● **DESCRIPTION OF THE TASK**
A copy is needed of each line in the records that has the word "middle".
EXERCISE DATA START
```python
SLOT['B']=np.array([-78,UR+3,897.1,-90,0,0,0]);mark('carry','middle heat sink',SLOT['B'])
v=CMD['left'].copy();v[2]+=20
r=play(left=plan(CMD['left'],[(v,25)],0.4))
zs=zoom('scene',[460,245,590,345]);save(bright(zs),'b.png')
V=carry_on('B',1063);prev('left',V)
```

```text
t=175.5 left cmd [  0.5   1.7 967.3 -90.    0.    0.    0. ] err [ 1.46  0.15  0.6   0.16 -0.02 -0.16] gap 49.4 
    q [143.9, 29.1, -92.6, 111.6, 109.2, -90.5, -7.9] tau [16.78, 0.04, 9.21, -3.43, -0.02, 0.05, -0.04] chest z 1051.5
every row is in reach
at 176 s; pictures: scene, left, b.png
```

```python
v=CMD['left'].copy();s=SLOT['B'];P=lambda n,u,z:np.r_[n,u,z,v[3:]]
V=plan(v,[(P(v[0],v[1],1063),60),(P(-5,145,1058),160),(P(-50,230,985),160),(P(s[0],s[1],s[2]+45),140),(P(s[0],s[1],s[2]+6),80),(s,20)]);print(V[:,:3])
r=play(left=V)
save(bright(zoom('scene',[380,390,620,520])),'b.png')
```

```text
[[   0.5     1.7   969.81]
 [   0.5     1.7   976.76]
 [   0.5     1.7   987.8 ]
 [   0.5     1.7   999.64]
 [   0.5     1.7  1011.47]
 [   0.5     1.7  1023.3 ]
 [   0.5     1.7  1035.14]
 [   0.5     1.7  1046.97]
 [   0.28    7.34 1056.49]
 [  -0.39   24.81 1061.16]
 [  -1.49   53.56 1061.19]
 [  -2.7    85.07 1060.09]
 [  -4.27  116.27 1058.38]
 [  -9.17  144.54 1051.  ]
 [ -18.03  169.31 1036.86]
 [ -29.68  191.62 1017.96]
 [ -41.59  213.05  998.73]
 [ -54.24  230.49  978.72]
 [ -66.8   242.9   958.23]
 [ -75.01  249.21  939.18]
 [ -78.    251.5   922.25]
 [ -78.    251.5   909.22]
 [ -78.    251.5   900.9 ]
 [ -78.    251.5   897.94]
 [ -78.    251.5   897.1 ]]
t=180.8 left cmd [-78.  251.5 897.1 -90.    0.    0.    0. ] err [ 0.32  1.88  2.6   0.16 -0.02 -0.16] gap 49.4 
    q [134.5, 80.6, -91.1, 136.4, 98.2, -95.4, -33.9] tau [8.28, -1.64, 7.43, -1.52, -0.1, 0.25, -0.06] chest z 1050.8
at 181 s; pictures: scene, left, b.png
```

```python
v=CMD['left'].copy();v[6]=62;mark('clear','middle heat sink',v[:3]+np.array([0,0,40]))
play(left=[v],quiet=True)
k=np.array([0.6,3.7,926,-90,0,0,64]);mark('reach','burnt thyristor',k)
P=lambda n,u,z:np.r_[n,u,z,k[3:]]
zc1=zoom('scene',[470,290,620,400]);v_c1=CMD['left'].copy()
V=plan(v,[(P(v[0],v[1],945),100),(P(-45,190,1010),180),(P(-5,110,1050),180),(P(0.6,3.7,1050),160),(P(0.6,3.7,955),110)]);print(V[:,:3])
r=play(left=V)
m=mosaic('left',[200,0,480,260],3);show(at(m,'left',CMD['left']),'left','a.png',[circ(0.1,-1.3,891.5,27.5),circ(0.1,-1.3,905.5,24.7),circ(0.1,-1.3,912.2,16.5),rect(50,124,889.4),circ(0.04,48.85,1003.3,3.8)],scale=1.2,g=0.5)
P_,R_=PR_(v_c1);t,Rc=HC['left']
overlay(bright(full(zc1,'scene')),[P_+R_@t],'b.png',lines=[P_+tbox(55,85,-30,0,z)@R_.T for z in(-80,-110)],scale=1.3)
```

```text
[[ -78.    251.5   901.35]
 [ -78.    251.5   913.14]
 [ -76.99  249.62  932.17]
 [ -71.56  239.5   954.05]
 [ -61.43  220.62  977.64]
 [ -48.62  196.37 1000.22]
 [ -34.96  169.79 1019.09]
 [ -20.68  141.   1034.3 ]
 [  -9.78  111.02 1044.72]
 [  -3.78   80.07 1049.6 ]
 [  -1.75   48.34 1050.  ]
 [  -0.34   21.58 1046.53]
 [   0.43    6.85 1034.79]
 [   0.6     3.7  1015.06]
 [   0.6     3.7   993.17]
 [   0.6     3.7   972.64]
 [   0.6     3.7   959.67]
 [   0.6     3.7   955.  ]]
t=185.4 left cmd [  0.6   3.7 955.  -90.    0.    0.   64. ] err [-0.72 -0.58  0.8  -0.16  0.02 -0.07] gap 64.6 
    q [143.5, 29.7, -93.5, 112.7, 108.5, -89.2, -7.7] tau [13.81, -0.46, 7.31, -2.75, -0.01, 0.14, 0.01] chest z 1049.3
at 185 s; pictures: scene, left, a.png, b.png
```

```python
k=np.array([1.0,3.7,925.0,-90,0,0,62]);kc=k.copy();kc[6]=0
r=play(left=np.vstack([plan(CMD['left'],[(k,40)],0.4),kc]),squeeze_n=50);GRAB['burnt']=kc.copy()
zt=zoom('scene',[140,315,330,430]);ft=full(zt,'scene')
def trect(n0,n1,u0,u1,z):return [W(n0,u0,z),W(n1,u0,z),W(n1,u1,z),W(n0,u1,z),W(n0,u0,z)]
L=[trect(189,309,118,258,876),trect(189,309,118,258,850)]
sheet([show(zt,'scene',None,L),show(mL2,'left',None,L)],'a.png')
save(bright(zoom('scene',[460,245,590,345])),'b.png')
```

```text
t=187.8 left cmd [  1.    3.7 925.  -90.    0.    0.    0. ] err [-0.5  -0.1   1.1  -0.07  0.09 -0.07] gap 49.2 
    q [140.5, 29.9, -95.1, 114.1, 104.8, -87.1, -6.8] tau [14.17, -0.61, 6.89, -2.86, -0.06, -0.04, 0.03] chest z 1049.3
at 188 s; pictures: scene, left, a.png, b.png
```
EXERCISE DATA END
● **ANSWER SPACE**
SLOT['B']=np.array([-78,UR+3,897.1,-90,0,0,0]);mark('carry','middle heat sink',SLOT['B'])
v=CMD['left'].copy();v[6]=62;mark('clear','middle heat sink',v[:3]+np.array([0,0,40]))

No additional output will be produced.